— Все! Сидеть мне на крыше больше нечего. Немцы подъехали на грузовике.
— Так, — внешне спокойно сказал Козловцев. — Он просился у меня сегодня в город, и я отпускал его на короткое время. Вот и подтверждение. Сколько немцев?
— Человек пятьдесят.
— А нас двадцать один. Сейчас они будут сидеть в засаде, ждать подхода боевых групп. — Козловцев минуту подумал и продолжал: — Ждать нечего. Решение такое. Тебе, Ксения, надо бежать и предупредить другие группы, чтобы они сюда не являлись. Пусть действуют самостоятельно. Немедленно предупреди секретаря горкома. — Когда Козловцев говорил это, из комнаты вышел дед Морозенко, прислонился к притолоке и стал слушать. — Мы с автоматами и гранатами будем пробиваться Когда завяжется перестрелка, ты. Ксения, постарайся ускользнуть Мы разделимся на две группы. С одной буду я прорываться на улицу, а ты, Степан Григорьевич, с другой в сад.
— Добре, — сказал дед.
— Вам надо идти с дедом, — обратился Козловцев к Тане.
— Хорошо.
— А сейчас зайдите на минутку, поговорим с предателем.
Козловцев, Морозенко и Таня вошли в большую комнату. Здесь было человек пятнадцать. В комнате облаком стоял махорочный дым. Тимофей Гордиенко сидел спиной к Тане за столом, на котором стояла керосиновая лампа, и шепотом что-то рассказывал соседу. Когда вошла Таня, все посмотрели на неё. Не повернулись только Гордиенко и его сосед. Таня подошла к предателю и положила руку ему на плечо.

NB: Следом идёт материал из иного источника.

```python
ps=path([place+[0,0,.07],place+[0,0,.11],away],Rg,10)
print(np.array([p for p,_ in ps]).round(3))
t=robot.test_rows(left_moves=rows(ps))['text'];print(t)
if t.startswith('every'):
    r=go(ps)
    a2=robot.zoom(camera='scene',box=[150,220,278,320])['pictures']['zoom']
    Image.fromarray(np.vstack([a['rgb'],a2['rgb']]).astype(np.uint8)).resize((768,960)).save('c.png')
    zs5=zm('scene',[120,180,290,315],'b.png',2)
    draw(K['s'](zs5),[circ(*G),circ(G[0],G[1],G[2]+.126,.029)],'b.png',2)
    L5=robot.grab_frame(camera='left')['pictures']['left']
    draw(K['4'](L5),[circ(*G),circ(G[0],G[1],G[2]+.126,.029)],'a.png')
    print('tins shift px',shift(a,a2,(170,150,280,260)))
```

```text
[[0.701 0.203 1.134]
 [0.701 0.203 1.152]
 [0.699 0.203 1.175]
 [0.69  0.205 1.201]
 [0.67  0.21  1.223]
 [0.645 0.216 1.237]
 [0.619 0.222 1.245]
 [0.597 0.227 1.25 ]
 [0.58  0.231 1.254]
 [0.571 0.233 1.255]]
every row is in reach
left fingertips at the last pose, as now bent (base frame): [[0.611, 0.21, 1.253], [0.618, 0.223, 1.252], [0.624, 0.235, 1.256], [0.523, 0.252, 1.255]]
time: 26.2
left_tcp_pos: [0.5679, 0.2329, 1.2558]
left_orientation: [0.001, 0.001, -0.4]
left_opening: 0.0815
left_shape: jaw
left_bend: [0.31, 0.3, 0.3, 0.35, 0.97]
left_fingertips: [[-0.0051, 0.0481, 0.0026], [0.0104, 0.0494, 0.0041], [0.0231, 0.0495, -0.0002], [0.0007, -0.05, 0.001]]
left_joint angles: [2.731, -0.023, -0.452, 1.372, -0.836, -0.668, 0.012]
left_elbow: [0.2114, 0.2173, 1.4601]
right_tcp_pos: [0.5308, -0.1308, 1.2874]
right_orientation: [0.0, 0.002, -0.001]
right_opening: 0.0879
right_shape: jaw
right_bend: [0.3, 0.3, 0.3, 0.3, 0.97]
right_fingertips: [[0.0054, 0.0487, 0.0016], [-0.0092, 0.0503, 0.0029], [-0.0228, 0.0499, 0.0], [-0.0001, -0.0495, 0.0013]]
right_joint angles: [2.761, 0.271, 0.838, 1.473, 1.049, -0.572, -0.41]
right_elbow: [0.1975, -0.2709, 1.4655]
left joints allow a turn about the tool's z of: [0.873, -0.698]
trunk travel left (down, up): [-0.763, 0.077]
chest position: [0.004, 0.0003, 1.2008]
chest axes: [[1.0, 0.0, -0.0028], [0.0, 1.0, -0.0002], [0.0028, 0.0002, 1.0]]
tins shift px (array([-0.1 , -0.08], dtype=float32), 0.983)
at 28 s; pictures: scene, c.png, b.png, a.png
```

— Тимофей Гордиенко, — произнесла она сдержанно. Гордиенко резко повернулся. — Узнаешь, предатель?
Лицо Гордиенко стало серым, он открыл рот, хотел что-то сказать, но Козловцев не захотел его слушать.

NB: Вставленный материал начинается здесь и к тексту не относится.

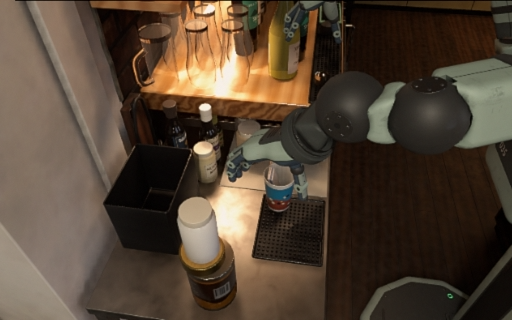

— Именем советского закона, — грозно произнес он, — за Клаву Долгорукову, за Пашку, за кровь наших людей…
В полутьме глухо прозвучал пистолетный выстрел.

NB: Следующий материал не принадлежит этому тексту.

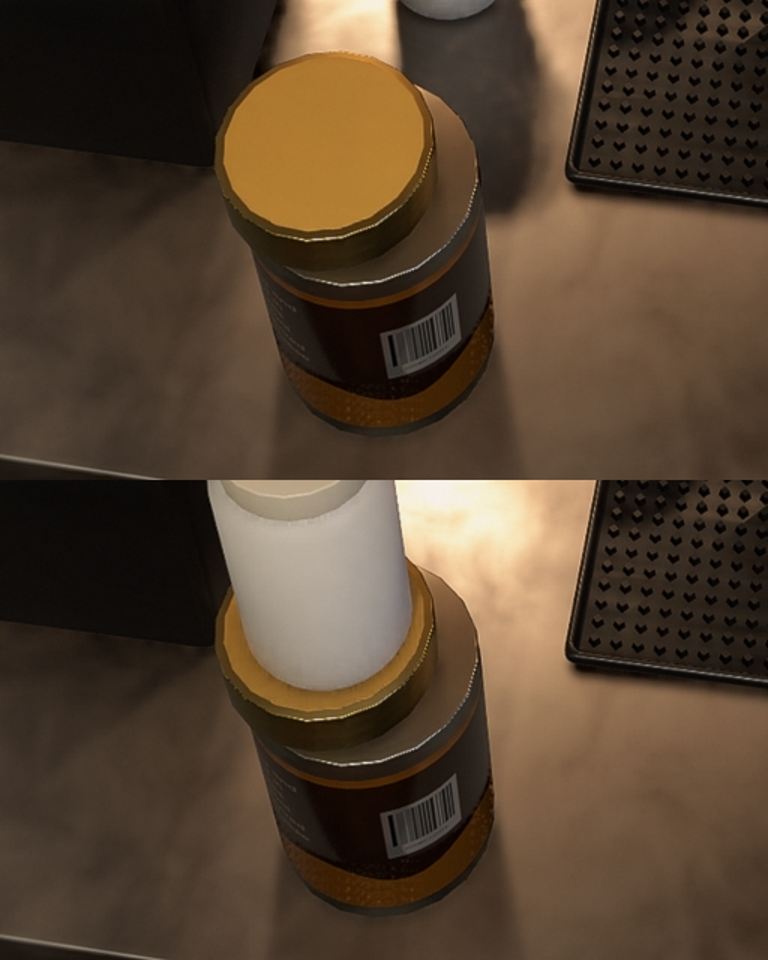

— Взять всем оружие! — скомандовал Козловцев. Коротко обрисовав обстановку и боевую задачу, он разделил людей на две группы.
Первыми выскочили из сеней Козловцев и Морозенко и кинулись в разные стороны. За ними выбежали другие. Немцы открыли сосредоточенную стрельбу по дверям, но было уже поздно. С двух сторон их поливали свинцом из автоматов. Беспорядочно отстреливаясь, гитлеровцы столпились около автомашины. Кругом трещали выстрелы.
Ксения, Таня, Морозенко и еще один партизан бежали в глубь сада. Вдруг Таня, словно споткнувшись, упала на землю.
— Шо з тобою, голуба? — тяжело дыша, нагнулся к ней дед.
— Танюша! — бросилась к подруге Ксения.
— Кажется, я ранена… в ногу…
Таню подняли, подхватили под руки и снова побежали. Воздух потрясли два взрыва: как видно, партизаны подкинули под машину гитлеровцев противотанковые гранаты. Опять затрещали автоматы. Это продолжалось минут десять. Сплошной гул выстрелов оборвался двумя короткими очередями, и все стихло.
Ксения, Морозенко и один из партизан, поддерживая Таню, пересекли улицу и остановились около какого-то сарая.
— Тяжело тебе? Больно?
— Ногу уже не больно, руку больно, вот которую ты держишь. — Таня хотела пошевелить левой рукой, но не могла. — Пустите меня, я немного полежу.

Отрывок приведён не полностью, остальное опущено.